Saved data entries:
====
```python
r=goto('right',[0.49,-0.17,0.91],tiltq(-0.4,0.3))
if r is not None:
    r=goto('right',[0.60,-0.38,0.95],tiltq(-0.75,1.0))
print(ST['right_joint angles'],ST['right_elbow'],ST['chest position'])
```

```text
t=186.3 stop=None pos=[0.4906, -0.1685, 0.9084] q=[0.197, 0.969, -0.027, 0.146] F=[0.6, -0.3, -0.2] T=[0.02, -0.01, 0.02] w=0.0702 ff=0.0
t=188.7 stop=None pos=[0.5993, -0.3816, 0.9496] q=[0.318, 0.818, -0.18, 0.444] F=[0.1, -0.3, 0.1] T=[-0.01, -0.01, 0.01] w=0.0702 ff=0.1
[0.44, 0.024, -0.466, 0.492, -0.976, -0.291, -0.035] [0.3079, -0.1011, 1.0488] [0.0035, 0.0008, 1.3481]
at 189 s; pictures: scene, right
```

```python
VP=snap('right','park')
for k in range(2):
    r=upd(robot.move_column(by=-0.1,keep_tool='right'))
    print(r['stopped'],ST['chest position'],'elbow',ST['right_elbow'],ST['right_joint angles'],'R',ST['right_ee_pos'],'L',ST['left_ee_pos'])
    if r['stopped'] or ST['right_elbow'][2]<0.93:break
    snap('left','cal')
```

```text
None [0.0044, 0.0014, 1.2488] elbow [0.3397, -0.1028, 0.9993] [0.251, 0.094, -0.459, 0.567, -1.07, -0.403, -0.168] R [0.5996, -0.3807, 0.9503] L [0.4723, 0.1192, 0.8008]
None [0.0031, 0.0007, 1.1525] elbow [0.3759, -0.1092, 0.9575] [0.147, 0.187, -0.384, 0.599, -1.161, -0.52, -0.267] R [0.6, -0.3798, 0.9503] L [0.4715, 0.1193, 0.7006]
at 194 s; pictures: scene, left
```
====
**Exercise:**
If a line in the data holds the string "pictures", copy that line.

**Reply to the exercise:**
at 189 s; pictures: scene, right
at 194 s; pictures: scene, left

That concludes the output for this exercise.